Historique de la Statue de la Vierge

Au milieu des années 1860, le curé Dominique Racine formule le souhait de voir une statue de la Vierge sur le Cap-Trinité. Ne pouvant soutenir cette onéreuse dépense , le curé met son idée de côté. Il faut attendre en 1878 pour voir le projet ressuscité.

C’est le malheureux voyageur de commerce Charles-Napoléon Robitaille qui aura cette opportunité. Ce dernier en voulant traverser les glaces de la rivière Saguenay entre Sainte-Anne et Chicoutimi, se retrouve à l’eau avec son cheval et son équipement. À cet instant, Robitaille évoque la Sainte-Vierge pour venir à son secours, il réussi à se hisser sur une glace et s’en sauve par miracle… Gravement affecté par cet accident, il demande, encore une fois à la vierge, de lui laisser au moins 10 ans de vie pour finir d’élever sa famille.


Collection SHS
Pour remercier celle qui lui a sauvé la vie, Robitaille décide d’ériger un monument en son honneur.
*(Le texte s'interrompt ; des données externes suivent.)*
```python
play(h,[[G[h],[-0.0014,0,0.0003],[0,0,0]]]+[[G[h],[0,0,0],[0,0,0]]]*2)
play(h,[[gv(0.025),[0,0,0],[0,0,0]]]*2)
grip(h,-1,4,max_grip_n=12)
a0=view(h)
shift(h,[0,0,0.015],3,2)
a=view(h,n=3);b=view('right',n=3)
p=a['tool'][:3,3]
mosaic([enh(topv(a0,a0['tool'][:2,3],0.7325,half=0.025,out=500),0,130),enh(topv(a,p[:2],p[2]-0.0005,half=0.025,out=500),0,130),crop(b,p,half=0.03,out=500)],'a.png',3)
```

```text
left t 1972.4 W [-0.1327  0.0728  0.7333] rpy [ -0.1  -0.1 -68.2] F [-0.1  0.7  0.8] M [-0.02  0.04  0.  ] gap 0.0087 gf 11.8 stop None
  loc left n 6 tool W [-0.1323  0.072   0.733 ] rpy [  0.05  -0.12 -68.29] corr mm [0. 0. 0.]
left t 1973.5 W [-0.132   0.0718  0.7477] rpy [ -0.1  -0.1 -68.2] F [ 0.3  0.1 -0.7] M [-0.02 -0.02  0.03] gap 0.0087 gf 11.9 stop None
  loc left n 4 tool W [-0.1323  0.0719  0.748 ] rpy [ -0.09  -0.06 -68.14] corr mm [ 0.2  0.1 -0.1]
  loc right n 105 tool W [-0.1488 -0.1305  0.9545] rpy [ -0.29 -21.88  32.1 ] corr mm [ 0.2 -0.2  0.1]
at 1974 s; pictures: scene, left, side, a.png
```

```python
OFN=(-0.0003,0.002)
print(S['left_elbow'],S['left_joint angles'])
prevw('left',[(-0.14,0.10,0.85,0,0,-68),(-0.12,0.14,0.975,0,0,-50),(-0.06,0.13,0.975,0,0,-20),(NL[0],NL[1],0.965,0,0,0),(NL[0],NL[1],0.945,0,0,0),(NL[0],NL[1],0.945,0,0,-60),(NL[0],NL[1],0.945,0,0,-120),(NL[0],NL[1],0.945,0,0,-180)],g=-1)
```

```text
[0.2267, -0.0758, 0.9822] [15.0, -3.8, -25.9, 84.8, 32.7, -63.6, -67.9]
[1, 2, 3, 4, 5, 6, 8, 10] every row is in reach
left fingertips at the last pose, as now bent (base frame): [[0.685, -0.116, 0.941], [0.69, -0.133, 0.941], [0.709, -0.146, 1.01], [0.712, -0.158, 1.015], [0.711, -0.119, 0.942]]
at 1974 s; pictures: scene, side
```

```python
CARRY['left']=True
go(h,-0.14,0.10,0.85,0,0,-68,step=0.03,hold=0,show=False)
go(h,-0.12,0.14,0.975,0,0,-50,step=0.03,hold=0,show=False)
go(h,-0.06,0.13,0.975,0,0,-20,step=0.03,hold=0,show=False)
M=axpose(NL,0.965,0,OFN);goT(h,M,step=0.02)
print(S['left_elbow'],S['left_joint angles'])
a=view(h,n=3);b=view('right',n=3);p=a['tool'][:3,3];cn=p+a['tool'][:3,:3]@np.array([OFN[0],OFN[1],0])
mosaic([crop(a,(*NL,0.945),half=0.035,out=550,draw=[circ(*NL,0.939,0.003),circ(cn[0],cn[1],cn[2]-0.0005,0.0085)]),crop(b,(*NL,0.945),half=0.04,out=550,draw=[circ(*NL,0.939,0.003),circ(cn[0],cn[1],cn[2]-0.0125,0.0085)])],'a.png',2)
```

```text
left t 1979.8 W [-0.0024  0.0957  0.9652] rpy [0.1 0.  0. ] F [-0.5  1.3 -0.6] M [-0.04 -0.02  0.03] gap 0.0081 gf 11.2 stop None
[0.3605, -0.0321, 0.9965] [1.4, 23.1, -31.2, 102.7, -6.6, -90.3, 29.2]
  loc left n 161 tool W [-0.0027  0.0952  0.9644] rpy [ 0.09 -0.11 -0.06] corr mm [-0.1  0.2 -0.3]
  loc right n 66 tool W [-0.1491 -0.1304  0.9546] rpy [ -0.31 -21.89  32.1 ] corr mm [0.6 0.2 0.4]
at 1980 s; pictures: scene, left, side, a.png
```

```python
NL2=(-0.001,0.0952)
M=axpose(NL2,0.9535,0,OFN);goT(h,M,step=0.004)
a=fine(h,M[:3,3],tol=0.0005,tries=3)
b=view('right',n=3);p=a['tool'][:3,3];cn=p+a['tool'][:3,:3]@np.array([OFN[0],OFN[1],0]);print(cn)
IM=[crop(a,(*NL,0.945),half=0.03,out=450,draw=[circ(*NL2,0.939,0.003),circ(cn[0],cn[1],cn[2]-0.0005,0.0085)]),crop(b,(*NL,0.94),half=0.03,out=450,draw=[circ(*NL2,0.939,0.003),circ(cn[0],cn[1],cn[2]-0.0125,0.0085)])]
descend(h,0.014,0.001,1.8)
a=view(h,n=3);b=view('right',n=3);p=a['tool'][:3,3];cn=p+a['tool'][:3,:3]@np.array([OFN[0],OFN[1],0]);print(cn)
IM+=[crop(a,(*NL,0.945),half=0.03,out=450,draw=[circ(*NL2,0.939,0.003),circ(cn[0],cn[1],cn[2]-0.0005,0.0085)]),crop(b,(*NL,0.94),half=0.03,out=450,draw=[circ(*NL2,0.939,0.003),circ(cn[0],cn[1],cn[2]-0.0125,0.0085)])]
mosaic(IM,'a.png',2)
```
Dès la fin de septembre 1880, Robitaille commande une statue de la Vierge d’une hauteur de 7,5 mètres au sculpteur Louis Jobin. Sculptée en 3 blocs dans du pin, la statue est terminée en avril 1881.Après avoir été exposée à Québec et à Montréal, elle est transportée, à la mi-août, par le vapeur Union jusqu’à l’Anse-Saint-Jean. L’ascension de la statue sur le Cap-Trinité pose quelques problèmes… Après être tombée à l’eau au quai de l’Anse-Saint-Jean, elle est tirée jusqu’au pied du Cap-Trinité. Elle y reste quelques jours partiellement immergée, jusqu’à ce qu’on la hisse au sommet du Cap. Sectionnée en 14 morceaux puis montée en 22 étapes à l’aide de palans, la statue se retrouve au sommet du Cap, 8 jours plus tard. Son inauguration eut lieu le 15 septembre 1881.

Au cours de ses 120 ans d’existence, soumise aux températures extrêmes et à l’insouciance des milliers de visiteurs, Notre-Dame-du-Saguenay a dû subir plusieurs cures de rajeunissement. Des restaurations majeures ont été entreprises en 1913, 1948 et 1977.

Reconnaissance et renommée de Notre-Dame-du-Saguenay
En 1954, le gouvernement québécois confiait la statue à la Société historique du Saguenay « pour les fins de culte religieux » et lui faisait don du terrain d’environ 200 âcres sur lequel elle était érigée. Dix ans plus tard, Notre-Dame-du-Saguenay était classée monument historique par le Ministère des Affaires culturelles. Adopté par une résolution de la Commission des Monuments historiques de Québec, le classement stipulait que cet « objet mobilier et artistique ne pouvait être acheté, vendu ou déplacé de son site actuel »

Aujourd’hui, partie intégrante et indissociable du paysage saguenéen, Notre-Dame-du-Saguenay s’inscrit dans cette tradition historique et artistique puisqu’elle a largement contribué à façonner la renommée du site où elle est érigée.